Tag: pathomechanism

Discussion of endothelial dysfunction and vascular damage in ME/CFS and Long COVID generally focuses on how leakages from dysfunctional blood vessels lead to reduced blood flow, which has many consequences, including reduced oxygenation of muscles and reduced cerebral brain flow. As researchers study this phenomenon, I would encourage consideration of the additional possibility that the leaking fluid causes independent damage. Lipedema researchers have found that leakages from microangiopathic blood vessels cause an excess of interstitial fluid that stimulates the formation of subcutaneous adipose tissue [3], which generates hypoxic conditions and becomes fibrotic, contributing to pain and inflammation [4].

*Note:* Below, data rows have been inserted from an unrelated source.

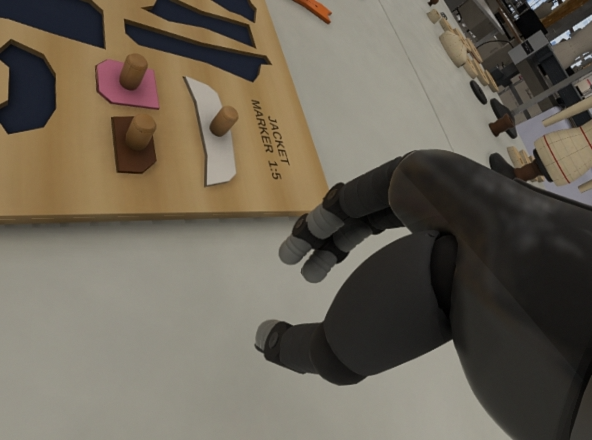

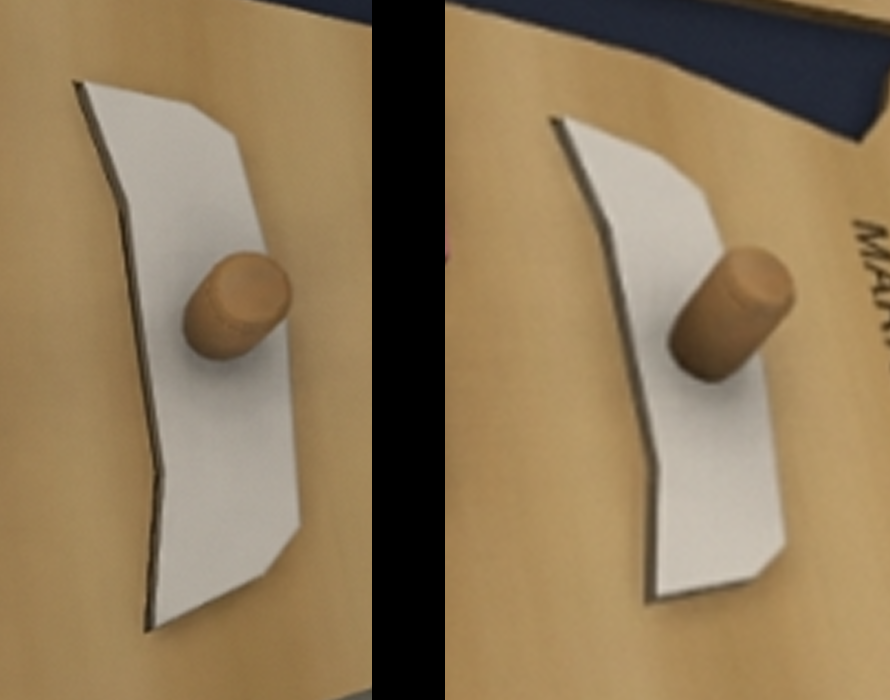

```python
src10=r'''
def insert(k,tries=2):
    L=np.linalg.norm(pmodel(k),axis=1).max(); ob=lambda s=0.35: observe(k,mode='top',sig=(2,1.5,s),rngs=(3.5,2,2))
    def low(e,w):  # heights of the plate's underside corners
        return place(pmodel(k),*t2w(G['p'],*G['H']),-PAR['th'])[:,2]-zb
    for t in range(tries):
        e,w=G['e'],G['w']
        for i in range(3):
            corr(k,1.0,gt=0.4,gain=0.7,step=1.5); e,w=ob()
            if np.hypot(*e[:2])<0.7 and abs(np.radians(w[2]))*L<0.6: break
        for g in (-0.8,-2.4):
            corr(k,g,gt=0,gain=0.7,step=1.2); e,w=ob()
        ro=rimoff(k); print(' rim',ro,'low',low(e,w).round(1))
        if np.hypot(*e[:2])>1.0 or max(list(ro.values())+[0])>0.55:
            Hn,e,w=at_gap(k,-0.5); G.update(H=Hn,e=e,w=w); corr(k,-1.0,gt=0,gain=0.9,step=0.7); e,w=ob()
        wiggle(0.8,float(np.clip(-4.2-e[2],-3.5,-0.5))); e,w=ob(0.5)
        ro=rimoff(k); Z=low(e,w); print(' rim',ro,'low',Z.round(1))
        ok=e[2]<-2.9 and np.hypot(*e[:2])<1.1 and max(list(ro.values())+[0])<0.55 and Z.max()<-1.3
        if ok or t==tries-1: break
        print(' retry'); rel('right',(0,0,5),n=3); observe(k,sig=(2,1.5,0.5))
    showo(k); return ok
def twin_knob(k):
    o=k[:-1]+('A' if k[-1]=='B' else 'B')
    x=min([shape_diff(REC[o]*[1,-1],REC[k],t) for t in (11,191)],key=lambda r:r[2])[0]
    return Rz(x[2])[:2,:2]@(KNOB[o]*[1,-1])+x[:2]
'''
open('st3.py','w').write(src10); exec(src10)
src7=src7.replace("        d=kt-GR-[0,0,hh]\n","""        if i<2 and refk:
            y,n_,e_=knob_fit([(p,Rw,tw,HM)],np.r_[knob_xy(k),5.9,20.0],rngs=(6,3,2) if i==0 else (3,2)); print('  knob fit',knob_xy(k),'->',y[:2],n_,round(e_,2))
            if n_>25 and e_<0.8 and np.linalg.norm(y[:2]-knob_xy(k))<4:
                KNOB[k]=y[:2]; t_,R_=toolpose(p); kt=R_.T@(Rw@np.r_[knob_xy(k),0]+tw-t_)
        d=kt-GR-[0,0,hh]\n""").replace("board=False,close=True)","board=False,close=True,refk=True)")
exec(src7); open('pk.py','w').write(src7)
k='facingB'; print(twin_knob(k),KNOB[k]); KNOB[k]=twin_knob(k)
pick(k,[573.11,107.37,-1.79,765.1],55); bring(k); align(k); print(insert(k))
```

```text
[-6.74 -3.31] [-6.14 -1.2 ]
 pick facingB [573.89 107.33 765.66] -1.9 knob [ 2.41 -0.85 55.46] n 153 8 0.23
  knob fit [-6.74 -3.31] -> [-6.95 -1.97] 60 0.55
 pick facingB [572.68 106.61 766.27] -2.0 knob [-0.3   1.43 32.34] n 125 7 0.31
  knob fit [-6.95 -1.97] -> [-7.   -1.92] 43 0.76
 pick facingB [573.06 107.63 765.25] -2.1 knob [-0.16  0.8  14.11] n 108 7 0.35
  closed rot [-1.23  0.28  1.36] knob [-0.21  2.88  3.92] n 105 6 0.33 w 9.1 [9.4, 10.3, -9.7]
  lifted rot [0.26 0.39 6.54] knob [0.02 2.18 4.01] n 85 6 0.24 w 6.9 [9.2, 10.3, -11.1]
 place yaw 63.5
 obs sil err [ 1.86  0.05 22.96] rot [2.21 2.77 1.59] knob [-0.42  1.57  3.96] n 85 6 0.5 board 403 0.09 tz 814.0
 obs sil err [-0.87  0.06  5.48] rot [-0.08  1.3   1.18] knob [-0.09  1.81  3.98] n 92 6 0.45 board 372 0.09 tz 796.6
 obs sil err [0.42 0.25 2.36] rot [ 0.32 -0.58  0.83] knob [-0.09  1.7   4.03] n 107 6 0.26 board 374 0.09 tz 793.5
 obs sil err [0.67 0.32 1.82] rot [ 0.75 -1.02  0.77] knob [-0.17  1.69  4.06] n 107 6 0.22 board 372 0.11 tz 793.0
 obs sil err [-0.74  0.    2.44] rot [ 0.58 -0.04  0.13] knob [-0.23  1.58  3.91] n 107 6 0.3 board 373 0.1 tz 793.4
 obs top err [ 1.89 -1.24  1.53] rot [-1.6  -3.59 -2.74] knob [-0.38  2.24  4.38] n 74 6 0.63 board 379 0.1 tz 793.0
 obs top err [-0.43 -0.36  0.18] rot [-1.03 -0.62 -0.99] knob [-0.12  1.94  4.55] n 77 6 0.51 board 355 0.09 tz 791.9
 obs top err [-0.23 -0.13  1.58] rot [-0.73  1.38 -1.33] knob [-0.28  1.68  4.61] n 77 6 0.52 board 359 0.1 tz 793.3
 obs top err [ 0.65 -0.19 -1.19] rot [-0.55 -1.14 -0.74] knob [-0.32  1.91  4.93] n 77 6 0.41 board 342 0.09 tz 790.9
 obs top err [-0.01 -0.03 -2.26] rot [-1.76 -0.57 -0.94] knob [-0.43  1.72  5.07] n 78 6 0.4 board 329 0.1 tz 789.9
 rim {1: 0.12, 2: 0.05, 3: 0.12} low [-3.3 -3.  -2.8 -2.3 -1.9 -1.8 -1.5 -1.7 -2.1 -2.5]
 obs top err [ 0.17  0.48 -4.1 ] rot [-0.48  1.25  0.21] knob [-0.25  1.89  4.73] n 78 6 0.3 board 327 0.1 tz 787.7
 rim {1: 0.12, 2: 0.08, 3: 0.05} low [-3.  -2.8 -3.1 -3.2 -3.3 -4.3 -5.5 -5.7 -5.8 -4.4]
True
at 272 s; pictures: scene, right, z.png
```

I hypothesize that a similar process happens when fluid leaks from faulty blood vessels in ME/CFS, possibly exacerbated by endothelial dysfunction in lymphatic vessels that inhibit the fluid’s removal, causing widespread pain and inflammation. This mechanism appears most pronounced among people with hypermobility or other connective tissue disorders, a common trait among people with both ME/CFS and lipedema.

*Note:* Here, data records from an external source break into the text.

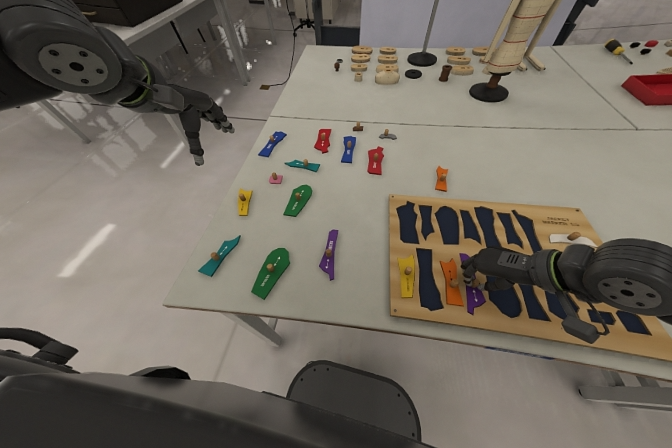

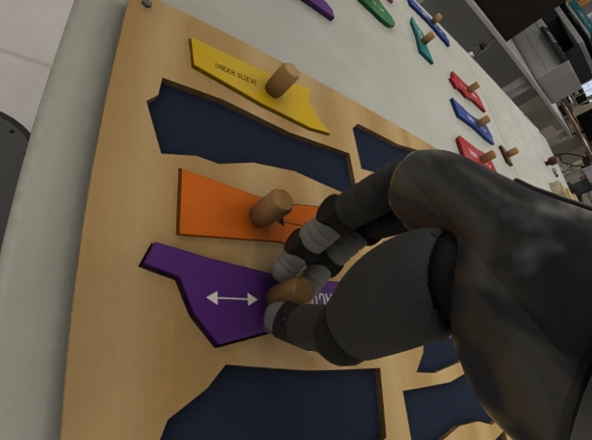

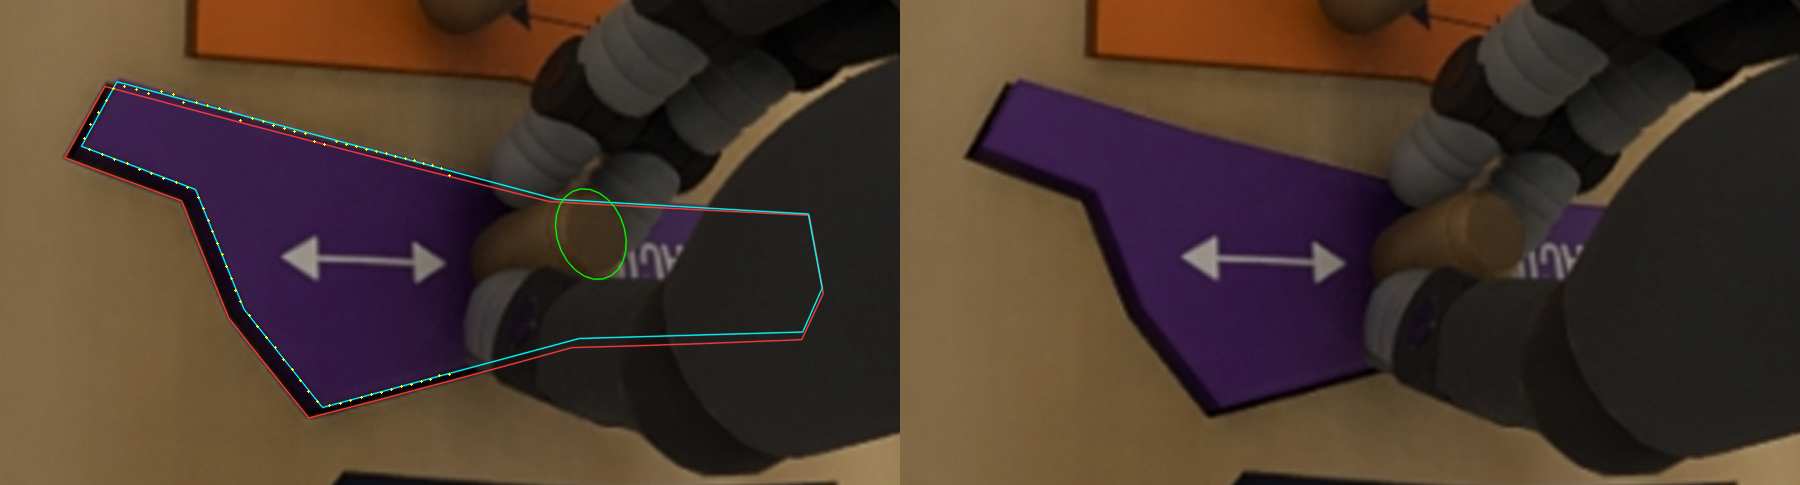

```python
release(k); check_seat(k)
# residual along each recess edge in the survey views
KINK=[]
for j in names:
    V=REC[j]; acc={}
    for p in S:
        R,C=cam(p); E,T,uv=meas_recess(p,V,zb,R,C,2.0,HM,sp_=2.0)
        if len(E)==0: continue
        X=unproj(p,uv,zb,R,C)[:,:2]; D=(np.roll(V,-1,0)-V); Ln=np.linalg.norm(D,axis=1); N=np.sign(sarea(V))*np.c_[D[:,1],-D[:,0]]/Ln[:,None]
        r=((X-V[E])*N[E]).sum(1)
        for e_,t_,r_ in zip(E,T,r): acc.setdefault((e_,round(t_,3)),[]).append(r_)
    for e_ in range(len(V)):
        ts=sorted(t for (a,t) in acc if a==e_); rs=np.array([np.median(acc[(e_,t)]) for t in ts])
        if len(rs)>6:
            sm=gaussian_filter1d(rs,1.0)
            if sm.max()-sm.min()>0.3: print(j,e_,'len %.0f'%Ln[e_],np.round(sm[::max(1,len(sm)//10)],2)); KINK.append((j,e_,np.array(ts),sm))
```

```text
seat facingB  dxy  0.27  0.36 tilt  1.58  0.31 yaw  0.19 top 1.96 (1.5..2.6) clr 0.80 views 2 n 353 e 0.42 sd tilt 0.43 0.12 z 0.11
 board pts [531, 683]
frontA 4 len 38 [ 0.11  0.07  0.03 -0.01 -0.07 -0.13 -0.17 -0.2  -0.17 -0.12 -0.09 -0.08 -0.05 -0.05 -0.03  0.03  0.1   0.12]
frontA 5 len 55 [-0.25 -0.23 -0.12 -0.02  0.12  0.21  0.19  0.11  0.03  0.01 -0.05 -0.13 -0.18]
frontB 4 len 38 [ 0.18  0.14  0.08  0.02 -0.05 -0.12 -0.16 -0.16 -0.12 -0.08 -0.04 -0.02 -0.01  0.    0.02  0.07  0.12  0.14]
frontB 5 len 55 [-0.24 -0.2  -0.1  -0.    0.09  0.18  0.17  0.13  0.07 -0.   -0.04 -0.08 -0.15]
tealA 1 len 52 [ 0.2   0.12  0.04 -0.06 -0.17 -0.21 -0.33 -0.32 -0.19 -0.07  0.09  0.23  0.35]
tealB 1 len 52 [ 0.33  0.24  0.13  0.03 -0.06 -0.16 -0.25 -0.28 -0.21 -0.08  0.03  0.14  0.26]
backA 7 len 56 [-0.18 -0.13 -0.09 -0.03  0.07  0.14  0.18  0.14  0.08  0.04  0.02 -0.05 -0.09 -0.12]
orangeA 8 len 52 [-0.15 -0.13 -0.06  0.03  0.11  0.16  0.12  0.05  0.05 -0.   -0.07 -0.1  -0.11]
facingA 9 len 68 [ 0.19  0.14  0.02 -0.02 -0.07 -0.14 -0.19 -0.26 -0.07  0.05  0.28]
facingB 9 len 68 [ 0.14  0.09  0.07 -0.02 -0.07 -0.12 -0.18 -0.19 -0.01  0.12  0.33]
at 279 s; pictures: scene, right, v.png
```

My daughter experiences pain from fibrotic adipose tissue as well as what appears to be nerve compression from accumulated interstitial / lymphatic fluid. Manual lymphatic drainage, the squeezing of affected tissue, and the manual break-up of fibrotic adipose tissue have helped to ameliorate these symptoms.

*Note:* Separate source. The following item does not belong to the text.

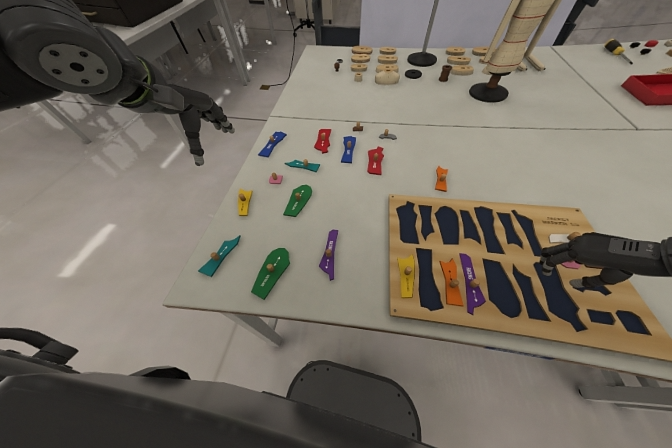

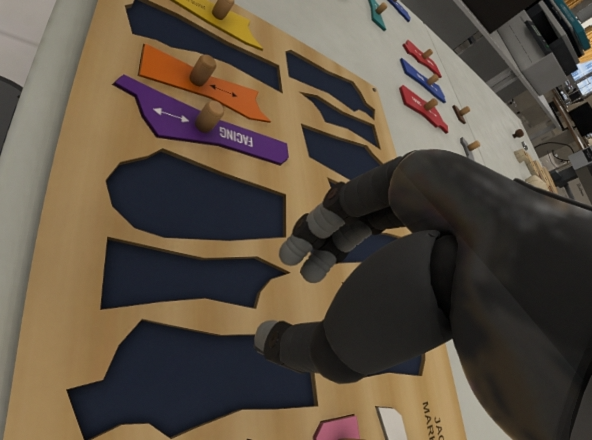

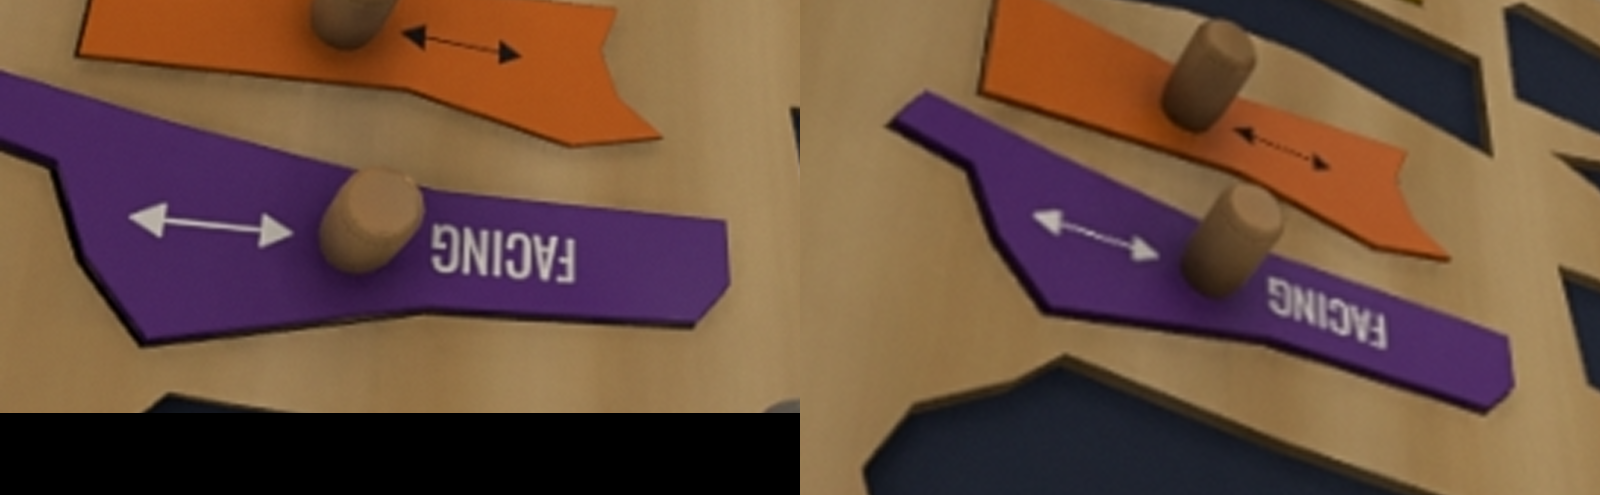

In my daughter, I have also observed impaired drainage of fluid from the glymphatic system, both at the cribriform plate and down her spine. Could this be related to damaged lymphatic vessels or blockages from fibrotic adipose tissue?

Like many people with moderate or severe ME/CFS, my daughter struggles to recover from even small amounts of physical exertion. In addition to mitigating her pain, manual lymphatic drainage and the squeezing of affected tissue greatly accelerates this recovery process. We have observed a direct dose–response relationship: the more exercise, the more fluid is present in her tissues, and the more manual draining / squeezing is necessary for her to recover.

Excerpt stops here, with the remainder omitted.